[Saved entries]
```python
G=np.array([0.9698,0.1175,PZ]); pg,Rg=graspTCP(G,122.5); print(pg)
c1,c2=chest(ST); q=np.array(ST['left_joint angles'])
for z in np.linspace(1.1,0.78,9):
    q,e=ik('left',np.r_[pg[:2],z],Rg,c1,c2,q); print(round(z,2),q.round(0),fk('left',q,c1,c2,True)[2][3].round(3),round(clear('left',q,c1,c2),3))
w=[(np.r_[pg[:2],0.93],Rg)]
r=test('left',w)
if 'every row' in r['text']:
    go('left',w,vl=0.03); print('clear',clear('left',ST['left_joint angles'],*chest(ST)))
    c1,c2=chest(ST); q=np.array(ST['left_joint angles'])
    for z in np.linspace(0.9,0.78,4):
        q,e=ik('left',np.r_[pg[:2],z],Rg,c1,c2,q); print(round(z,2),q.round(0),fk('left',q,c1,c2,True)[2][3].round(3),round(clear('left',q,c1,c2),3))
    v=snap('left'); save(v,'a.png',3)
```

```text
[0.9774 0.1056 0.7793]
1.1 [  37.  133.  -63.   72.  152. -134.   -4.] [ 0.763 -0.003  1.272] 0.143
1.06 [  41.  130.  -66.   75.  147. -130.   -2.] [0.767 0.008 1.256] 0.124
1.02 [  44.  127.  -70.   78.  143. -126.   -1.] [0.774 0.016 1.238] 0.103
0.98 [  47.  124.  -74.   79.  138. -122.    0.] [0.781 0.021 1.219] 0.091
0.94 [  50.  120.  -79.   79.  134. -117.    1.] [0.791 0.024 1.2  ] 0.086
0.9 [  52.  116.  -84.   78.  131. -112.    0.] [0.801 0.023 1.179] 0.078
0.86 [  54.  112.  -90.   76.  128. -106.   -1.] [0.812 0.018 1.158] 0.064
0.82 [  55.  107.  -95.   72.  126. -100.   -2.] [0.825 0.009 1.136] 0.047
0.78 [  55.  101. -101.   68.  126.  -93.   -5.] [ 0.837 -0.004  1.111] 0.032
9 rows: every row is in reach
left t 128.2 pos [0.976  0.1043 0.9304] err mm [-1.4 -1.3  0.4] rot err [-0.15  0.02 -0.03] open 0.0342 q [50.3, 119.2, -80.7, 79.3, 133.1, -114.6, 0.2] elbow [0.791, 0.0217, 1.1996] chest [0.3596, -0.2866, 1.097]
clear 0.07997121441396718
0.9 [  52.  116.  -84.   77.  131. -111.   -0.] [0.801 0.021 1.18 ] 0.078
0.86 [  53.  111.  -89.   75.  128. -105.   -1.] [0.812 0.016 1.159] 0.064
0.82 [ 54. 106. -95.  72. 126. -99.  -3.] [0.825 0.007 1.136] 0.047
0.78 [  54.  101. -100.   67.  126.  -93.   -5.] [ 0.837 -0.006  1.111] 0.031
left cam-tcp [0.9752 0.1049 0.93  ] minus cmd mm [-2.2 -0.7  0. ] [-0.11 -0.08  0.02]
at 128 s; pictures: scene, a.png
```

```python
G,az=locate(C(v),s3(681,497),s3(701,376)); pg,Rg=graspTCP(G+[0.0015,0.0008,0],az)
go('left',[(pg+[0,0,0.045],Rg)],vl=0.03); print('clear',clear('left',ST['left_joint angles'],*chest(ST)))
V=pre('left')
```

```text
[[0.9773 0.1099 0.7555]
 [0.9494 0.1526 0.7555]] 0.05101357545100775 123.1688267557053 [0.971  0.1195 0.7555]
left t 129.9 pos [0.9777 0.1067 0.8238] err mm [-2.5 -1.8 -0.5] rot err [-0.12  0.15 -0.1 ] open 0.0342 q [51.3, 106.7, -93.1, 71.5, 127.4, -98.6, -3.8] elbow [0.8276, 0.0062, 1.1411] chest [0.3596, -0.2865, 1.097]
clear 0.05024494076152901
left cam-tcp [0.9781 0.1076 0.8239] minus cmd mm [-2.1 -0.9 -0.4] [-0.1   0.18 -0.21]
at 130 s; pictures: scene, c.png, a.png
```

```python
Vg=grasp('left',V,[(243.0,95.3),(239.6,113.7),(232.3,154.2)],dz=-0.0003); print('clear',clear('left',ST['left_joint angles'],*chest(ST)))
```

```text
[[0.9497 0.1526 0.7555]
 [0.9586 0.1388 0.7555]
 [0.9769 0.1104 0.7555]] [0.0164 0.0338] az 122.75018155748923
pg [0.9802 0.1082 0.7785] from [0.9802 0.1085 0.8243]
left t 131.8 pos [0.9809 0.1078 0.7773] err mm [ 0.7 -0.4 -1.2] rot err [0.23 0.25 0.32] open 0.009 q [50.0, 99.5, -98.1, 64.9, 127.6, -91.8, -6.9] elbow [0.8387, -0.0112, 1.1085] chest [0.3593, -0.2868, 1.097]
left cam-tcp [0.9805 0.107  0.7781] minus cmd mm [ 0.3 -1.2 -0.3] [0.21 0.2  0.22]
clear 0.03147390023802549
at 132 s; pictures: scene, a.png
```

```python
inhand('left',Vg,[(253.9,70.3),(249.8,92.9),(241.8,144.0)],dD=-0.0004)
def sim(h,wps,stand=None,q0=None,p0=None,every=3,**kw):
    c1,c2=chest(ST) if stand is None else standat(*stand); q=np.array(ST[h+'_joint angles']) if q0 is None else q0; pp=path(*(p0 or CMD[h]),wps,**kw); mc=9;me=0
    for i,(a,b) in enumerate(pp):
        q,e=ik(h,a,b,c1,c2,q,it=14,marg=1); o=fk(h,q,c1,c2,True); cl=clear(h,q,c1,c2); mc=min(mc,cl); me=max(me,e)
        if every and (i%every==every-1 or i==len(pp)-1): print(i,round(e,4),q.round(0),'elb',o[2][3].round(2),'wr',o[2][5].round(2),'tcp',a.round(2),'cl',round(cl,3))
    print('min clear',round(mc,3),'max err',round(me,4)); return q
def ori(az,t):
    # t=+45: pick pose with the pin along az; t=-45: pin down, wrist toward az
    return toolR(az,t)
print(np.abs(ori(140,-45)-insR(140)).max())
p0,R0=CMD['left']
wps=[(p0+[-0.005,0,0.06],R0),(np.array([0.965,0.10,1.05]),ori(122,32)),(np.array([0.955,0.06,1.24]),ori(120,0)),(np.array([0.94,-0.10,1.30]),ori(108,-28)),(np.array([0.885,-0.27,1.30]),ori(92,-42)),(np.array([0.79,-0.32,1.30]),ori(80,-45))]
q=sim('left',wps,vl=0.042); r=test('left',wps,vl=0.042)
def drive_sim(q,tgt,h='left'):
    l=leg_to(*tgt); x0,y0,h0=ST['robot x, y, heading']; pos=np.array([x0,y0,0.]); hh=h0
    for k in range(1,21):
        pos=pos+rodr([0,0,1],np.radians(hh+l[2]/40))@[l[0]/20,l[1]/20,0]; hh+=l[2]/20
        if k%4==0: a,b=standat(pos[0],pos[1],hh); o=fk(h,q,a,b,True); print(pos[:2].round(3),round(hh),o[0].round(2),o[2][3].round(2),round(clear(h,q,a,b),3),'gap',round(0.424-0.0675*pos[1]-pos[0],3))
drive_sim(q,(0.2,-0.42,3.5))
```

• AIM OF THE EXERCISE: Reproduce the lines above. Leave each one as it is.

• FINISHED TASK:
```python
G=np.array([0.9698,0.1175,PZ]); pg,Rg=graspTCP(G,122.5); print(pg)
c1,c2=chest(ST); q=np.array(ST['left_joint angles'])
for z in np.linspace(1.1,0.78,9):
    q,e=ik('left',np.r_[pg[:2],z],Rg,c1,c2,q); print(round(z,2),q.round(0),fk('left',q,c1,c2,True)[2][3].round(3),round(clear('left',q,c1,c2),3))
w=[(np.r_[pg[:2],0.93],Rg)]
r=test('left',w)
if 'every row' in r['text']:
    go('left',w,vl=0.03); print('clear',clear('left',ST['left_joint angles'],*chest(ST)))
    c1,c2=chest(ST); q=np.array(ST['left_joint angles'])
    for z in np.linspace(0.9,0.78,4):
        q,e=ik('left',np.r_[pg[:2],z],Rg,c1,c2,q); print(round(z,2),q.round(0),fk('left',q,c1,c2,True)[2][3].round(3),round(clear('left',q,c1,c2),3))
    v=snap('left'); save(v,'a.png',3)
```

```text
[0.9774 0.1056 0.7793]
1.1 [  37.  133.  -63.   72.  152. -134.   -4.] [ 0.763 -0.003  1.272] 0.143
1.06 [  41.  130.  -66.   75.  147. -130.   -2.] [0.767 0.008 1.256] 0.124
1.02 [  44.  127.  -70.   78.  143. -126.   -1.] [0.774 0.016 1.238] 0.103
0.98 [  47.  124.  -74.   79.  138. -122.    0.] [0.781 0.021 1.219] 0.091
0.94 [  50.  120.  -79.   79.  134. -117.    1.] [0.791 0.024 1.2  ] 0.086
0.9 [  52.  116.  -84.   78.  131. -112.    0.] [0.801 0.023 1.179] 0.078
0.86 [  54.  112.  -90.   76.  128. -106.   -1.] [0.812 0.018 1.158] 0.064
0.82 [  55.  107.  -95.   72.  126. -100.   -2.] [0.825 0.009 1.136] 0.047
0.78 [  55.  101. -101.   68.  126.  -93.   -5.] [ 0.837 -0.004  1.111] 0.032
9 rows: every row is in reach
left t 128.2 pos [0.976  0.1043 0.9304] err mm [-1.4 -1.3  0.4] rot err [-0.15  0.02 -0.03] open 0.0342 q [50.3, 119.2, -80.7, 79.3, 133.1, -114.6, 0.2] elbow [0.791, 0.0217, 1.1996] chest [0.3596, -0.2866, 1.097]
clear 0.07997121441396718
0.9 [  52.  116.  -84.   77.  131. -111.   -0.] [0.801 0.021 1.18 ] 0.078
0.86 [  53.  111.  -89.   75.  128. -105.   -1.] [0.812 0.016 1.159] 0.064
0.82 [ 54. 106. -95.  72. 126. -99.  -3.] [0.825 0.007 1.136] 0.047
0.78 [  54.  101. -100.   67.  126.  -93.   -5.] [ 0.837 -0.006  1.111] 0.031
left cam-tcp [0.9752 0.1049 0.93  ] minus cmd mm [-2.2 -0.7  0. ] [-0.11 -0.08  0.02]
at 128 s; pictures: scene, a.png
```

```python
G,az=locate(C(v),s3(681,497),s3(701,376)); pg,Rg=graspTCP(G+[0.0015,0.0008,0],az)
go('left',[(pg+[0,0,0.045],Rg)],vl=0.03); print('clear',clear('left',ST['left_joint angles'],*chest(ST)))
V=pre('left')
```

```text
[[0.9773 0.1099 0.7555]
 [0.9494 0.1526 0.7555]] 0.05101357545100775 123.1688267557053 [0.971  0.1195 0.7555]
left t 129.9 pos [0.9777 0.1067 0.8238] err mm [-2.5 -1.8 -0.5] rot err [-0.12  0.15 -0.1 ] open 0.0342 q [51.3, 106.7, -93.1, 71.5, 127.4, -98.6, -3.8] elbow [0.8276, 0.0062, 1.1411] chest [0.3596, -0.2865, 1.097]
clear 0.05024494076152901
left cam-tcp [0.9781 0.1076 0.8239] minus cmd mm [-2.1 -0.9 -0.4] [-0.1   0.18 -0.21]
at 130 s; pictures: scene, c.png, a.png
```

```python
Vg=grasp('left',V,[(243.0,95.3),(239.6,113.7),(232.3,154.2)],dz=-0.0003); print('clear',clear('left',ST['left_joint angles'],*chest(ST)))
```

```text
[[0.9497 0.1526 0.7555]
 [0.9586 0.1388 0.7555]
 [0.9769 0.1104 0.7555]] [0.0164 0.0338] az 122.75018155748923
pg [0.9802 0.1082 0.7785] from [0.9802 0.1085 0.8243]
left t 131.8 pos [0.9809 0.1078 0.7773] err mm [ 0.7 -0.4 -1.2] rot err [0.23 0.25 0.32] open 0.009 q [50.0, 99.5, -98.1, 64.9, 127.6, -91.8, -6.9] elbow [0.8387, -0.0112, 1.1085] chest [0.3593, -0.2868, 1.097]
left cam-tcp [0.9805 0.107  0.7781] minus cmd mm [ 0.3 -1.2 -0.3] [0.21 0.2  0.22]
clear 0.03147390023802549
at 132 s; pictures: scene, a.png
```

```python
inhand('left',Vg,[(253.9,70.3),(249.8,92.9),(241.8,144.0)],dD=-0.0004)
def sim(h,wps,stand=None,q0=None,p0=None,every=3,**kw):
    c1,c2=chest(ST) if stand is None else standat(*stand); q=np.array(ST[h+'_joint angles']) if q0 is None else q0; pp=path(*(p0 or CMD[h]),wps,**kw); mc=9;me=0
    for i,(a,b) in enumerate(pp):
        q,e=ik(h,a,b,c1,c2,q,it=14,marg=1); o=fk(h,q,c1,c2,True); cl=clear(h,q,c1,c2); mc=min(mc,cl); me=max(me,e)
        if every and (i%every==every-1 or i==len(pp)-1): print(i,round(e,4),q.round(0),'elb',o[2][3].round(2),'wr',o[2][5].round(2),'tcp',a.round(2),'cl',round(cl,3))
    print('min clear',round(mc,3),'max err',round(me,4)); return q
def ori(az,t):
    # t=+45: pick pose with the pin along az; t=-45: pin down, wrist toward az
    return toolR(az,t)
print(np.abs(ori(140,-45)-insR(140)).max())
p0,R0=CMD['left']
wps=[(p0+[-0.005,0,0.06],R0),(np.array([0.965,0.10,1.05]),ori(122,32)),(np.array([0.955,0.06,1.24]),ori(120,0)),(np.array([0.94,-0.10,1.30]),ori(108,-28)),(np.array([0.885,-0.27,1.30]),ori(92,-42)),(np.array([0.79,-0.32,1.30]),ori(80,-45))]
q=sim('left',wps,vl=0.042); r=test('left',wps,vl=0.042)
def drive_sim(q,tgt,h='left'):
    l=leg_to(*tgt); x0,y0,h0=ST['robot x, y, heading']; pos=np.array([x0,y0,0.]); hh=h0
    for k in range(1,21):
        pos=pos+rodr([0,0,1],np.radians(hh+l[2]/40))@[l[0]/20,l[1]/20,0]; hh+=l[2]/20
        if k%4==0: a,b=standat(pos[0],pos[1],hh); o=fk(h,q,a,b,True); print(pos[:2].round(3),round(hh),o[0].round(2),o[2][3].round(2),round(clear(h,q,a,b),3),'gap',round(0.424-0.0675*pos[1]-pos[0],3))
drive_sim(q,(0.2,-0.42,3.5))
```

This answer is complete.